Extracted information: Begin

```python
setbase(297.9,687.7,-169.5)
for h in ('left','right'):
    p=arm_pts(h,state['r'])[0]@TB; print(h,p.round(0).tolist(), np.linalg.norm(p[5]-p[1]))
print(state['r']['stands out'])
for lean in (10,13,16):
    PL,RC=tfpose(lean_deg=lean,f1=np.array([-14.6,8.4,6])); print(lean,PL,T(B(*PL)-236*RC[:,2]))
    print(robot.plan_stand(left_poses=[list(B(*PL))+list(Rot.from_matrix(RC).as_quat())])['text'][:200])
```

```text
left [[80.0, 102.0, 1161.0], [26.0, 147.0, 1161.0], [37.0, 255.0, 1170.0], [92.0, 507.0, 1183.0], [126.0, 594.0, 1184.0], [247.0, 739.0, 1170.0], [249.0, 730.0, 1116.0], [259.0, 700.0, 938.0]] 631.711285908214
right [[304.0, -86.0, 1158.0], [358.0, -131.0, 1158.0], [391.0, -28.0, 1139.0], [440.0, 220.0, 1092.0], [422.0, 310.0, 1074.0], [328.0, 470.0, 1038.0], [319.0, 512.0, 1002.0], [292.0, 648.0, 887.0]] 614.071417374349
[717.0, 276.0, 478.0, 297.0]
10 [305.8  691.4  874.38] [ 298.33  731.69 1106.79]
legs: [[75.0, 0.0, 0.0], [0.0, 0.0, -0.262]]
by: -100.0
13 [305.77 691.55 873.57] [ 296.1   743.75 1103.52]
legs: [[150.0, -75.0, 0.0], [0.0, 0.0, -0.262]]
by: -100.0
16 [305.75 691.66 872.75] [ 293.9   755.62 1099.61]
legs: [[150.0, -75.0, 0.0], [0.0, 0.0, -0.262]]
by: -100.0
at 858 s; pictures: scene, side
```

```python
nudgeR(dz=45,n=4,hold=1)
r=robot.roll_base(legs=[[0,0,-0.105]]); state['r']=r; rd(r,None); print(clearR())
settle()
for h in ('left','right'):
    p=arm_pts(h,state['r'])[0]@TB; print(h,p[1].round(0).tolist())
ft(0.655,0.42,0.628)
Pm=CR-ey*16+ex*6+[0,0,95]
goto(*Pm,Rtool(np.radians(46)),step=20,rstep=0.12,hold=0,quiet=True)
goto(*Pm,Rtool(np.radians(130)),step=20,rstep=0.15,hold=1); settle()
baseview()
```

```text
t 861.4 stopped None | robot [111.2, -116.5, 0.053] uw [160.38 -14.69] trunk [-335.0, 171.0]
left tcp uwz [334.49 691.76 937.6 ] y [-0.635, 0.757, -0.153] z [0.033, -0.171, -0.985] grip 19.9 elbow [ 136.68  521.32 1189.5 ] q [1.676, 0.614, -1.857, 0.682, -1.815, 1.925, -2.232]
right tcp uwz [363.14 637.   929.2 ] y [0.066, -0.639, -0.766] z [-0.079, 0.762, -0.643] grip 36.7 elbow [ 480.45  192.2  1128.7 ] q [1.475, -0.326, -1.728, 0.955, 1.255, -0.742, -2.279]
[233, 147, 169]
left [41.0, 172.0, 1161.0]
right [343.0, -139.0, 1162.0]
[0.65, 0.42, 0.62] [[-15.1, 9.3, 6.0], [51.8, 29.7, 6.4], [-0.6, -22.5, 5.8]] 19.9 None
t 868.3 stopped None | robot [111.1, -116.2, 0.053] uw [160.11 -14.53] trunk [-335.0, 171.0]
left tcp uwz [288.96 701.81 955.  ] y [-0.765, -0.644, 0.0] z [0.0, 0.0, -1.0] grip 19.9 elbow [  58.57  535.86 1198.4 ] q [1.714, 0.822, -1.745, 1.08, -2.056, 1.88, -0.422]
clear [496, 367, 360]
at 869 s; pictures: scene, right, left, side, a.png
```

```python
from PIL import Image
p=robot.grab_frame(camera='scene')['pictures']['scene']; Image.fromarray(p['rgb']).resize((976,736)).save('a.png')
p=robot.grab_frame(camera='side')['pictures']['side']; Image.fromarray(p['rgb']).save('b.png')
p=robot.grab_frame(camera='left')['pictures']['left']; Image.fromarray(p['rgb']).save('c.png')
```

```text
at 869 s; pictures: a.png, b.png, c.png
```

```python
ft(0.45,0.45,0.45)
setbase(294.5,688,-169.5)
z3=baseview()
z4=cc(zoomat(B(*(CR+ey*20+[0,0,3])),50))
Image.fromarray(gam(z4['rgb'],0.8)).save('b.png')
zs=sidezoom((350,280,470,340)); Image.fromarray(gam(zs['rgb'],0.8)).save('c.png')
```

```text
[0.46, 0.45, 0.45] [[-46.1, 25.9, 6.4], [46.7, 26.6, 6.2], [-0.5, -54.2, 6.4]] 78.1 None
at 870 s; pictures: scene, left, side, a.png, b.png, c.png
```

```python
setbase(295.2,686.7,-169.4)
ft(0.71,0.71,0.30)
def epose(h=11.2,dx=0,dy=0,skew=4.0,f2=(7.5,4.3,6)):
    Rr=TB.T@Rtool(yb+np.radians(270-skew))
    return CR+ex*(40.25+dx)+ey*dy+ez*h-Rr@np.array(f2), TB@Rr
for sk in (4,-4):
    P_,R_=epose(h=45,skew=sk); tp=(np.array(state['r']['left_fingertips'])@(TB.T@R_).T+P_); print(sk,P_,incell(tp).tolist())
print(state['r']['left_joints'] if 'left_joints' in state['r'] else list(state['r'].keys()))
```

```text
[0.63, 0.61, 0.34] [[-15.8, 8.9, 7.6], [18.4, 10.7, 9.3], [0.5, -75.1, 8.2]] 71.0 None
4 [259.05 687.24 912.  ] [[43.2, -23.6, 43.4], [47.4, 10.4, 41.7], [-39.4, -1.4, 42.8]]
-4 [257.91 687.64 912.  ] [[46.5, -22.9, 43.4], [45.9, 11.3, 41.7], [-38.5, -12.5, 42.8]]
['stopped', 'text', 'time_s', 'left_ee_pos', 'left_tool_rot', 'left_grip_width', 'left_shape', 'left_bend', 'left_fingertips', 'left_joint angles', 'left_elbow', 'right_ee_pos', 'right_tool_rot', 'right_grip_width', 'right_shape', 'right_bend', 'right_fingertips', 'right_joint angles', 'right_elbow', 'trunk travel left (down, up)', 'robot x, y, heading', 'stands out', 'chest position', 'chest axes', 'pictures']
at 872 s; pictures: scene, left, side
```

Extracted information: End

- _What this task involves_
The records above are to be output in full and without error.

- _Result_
```python
setbase(297.9,687.7,-169.5)
for h in ('left','right'):
    p=arm_pts(h,state['r'])[0]@TB; print(h,p.round(0).tolist(), np.linalg.norm(p[5]-p[1]))
print(state['r']['stands out'])
for lean in (10,13,16):
    PL,RC=tfpose(lean_deg=lean,f1=np.array([-14.6,8.4,6])); print(lean,PL,T(B(*PL)-236*RC[:,2]))
    print(robot.plan_stand(left_poses=[list(B(*PL))+list(Rot.from_matrix(RC).as_quat())])['text'][:200])
```

```text
left [[80.0, 102.0, 1161.0], [26.0, 147.0, 1161.0], [37.0, 255.0, 1170.0], [92.0, 507.0, 1183.0], [126.0, 594.0, 1184.0], [247.0, 739.0, 1170.0], [249.0, 730.0, 1116.0], [259.0, 700.0, 938.0]] 631.711285908214
right [[304.0, -86.0, 1158.0], [358.0, -131.0, 1158.0], [391.0, -28.0, 1139.0], [440.0, 220.0, 1092.0], [422.0, 310.0, 1074.0], [328.0, 470.0, 1038.0], [319.0, 512.0, 1002.0], [292.0, 648.0, 887.0]] 614.071417374349
[717.0, 276.0, 478.0, 297.0]
10 [305.8  691.4  874.38] [ 298.33  731.69 1106.79]
legs: [[75.0, 0.0, 0.0], [0.0, 0.0, -0.262]]
by: -100.0
13 [305.77 691.55 873.57] [ 296.1   743.75 1103.52]
legs: [[150.0, -75.0, 0.0], [0.0, 0.0, -0.262]]
by: -100.0
16 [305.75 691.66 872.75] [ 293.9   755.62 1099.61]
legs: [[150.0, -75.0, 0.0], [0.0, 0.0, -0.262]]
by: -100.0
at 858 s; pictures: scene, side
```

```python
nudgeR(dz=45,n=4,hold=1)
r=robot.roll_base(legs=[[0,0,-0.105]]); state['r']=r; rd(r,None); print(clearR())
settle()
for h in ('left','right'):
    p=arm_pts(h,state['r'])[0]@TB; print(h,p[1].round(0).tolist())
ft(0.655,0.42,0.628)
Pm=CR-ey*16+ex*6+[0,0,95]
goto(*Pm,Rtool(np.radians(46)),step=20,rstep=0.12,hold=0,quiet=True)
goto(*Pm,Rtool(np.radians(130)),step=20,rstep=0.15,hold=1); settle()
baseview()
```

```text
t 861.4 stopped None | robot [111.2, -116.5, 0.053] uw [160.38 -14.69] trunk [-335.0, 171.0]
left tcp uwz [334.49 691.76 937.6 ] y [-0.635, 0.757, -0.153] z [0.033, -0.171, -0.985] grip 19.9 elbow [ 136.68  521.32 1189.5 ] q [1.676, 0.614, -1.857, 0.682, -1.815, 1.925, -2.232]
right tcp uwz [363.14 637.   929.2 ] y [0.066, -0.639, -0.766] z [-0.079, 0.762, -0.643] grip 36.7 elbow [ 480.45  192.2  1128.7 ] q [1.475, -0.326, -1.728, 0.955, 1.255, -0.742, -2.279]
[233, 147, 169]
left [41.0, 172.0, 1161.0]
right [343.0, -139.0, 1162.0]
[0.65, 0.42, 0.62] [[-15.1, 9.3, 6.0], [51.8, 29.7, 6.4], [-0.6, -22.5, 5.8]] 19.9 None
t 868.3 stopped None | robot [111.1, -116.2, 0.053] uw [160.11 -14.53] trunk [-335.0, 171.0]
left tcp uwz [288.96 701.81 955.  ] y [-0.765, -0.644, 0.0] z [0.0, 0.0, -1.0] grip 19.9 elbow [  58.57  535.86 1198.4 ] q [1.714, 0.822, -1.745, 1.08, -2.056, 1.88, -0.422]
clear [496, 367, 360]
at 869 s; pictures: scene, right, left, side, a.png
```

```python
from PIL import Image
p=robot.grab_frame(camera='scene')['pictures']['scene']; Image.fromarray(p['rgb']).resize((976,736)).save('a.png')
p=robot.grab_frame(camera='side')['pictures']['side']; Image.fromarray(p['rgb']).save('b.png')
p=robot.grab_frame(camera='left')['pictures']['left']; Image.fromarray(p['rgb']).save('c.png')
```

```text
at 869 s; pictures: a.png, b.png, c.png
```

```python
ft(0.45,0.45,0.45)
setbase(294.5,688,-169.5)
z3=baseview()
z4=cc(zoomat(B(*(CR+ey*20+[0,0,3])),50))
Image.fromarray(gam(z4['rgb'],0.8)).save('b.png')
zs=sidezoom((350,280,470,340)); Image.fromarray(gam(zs['rgb'],0.8)).save('c.png')
```

```text
[0.46, 0.45, 0.45] [[-46.1, 25.9, 6.4], [46.7, 26.6, 6.2], [-0.5, -54.2, 6.4]] 78.1 None
at 870 s; pictures: scene, left, side, a.png, b.png, c.png
```

```python
setbase(295.2,686.7,-169.4)
ft(0.71,0.71,0.30)
def epose(h=11.2,dx=0,dy=0,skew=4.0,f2=(7.5,4.3,6)):
    Rr=TB.T@Rtool(yb+np.radians(270-skew))
    return CR+ex*(40.25+dx)+ey*dy+ez*h-Rr@np.array(f2), TB@Rr
for sk in (4,-4):
    P_,R_=epose(h=45,skew=sk); tp=(np.array(state['r']['left_fingertips'])@(TB.T@R_).T+P_); print(sk,P_,incell(tp).tolist())
print(state['r']['left_joints'] if 'left_joints' in state['r'] else list(state['r'].keys()))
```

```text
[0.63, 0.61, 0.34] [[-15.8, 8.9, 7.6], [18.4, 10.7, 9.3], [0.5, -75.1, 8.2]] 71.0 None
4 [259.05 687.24 912.  ] [[43.2, -23.6, 43.4], [47.4, 10.4, 41.7], [-39.4, -1.4, 42.8]]
-4 [257.91 687.64 912.  ] [[46.5, -22.9, 43.4], [45.9, 11.3, 41.7], [-38.5, -12.5, 42.8]]
['stopped', 'text', 'time_s', 'left_ee_pos', 'left_tool_rot', 'left_grip_width', 'left_shape', 'left_bend', 'left_fingertips', 'left_joint angles', 'left_elbow', 'right_ee_pos', 'right_tool_rot', 'right_grip_width', 'right_shape', 'right_bend', 'right_fingertips', 'right_joint angles', 'right_elbow', 'trunk travel left (down, up)', 'robot x, y, heading', 'stands out', 'chest position', 'chest axes', 'pictures']
at 872 s; pictures: scene, left, side
```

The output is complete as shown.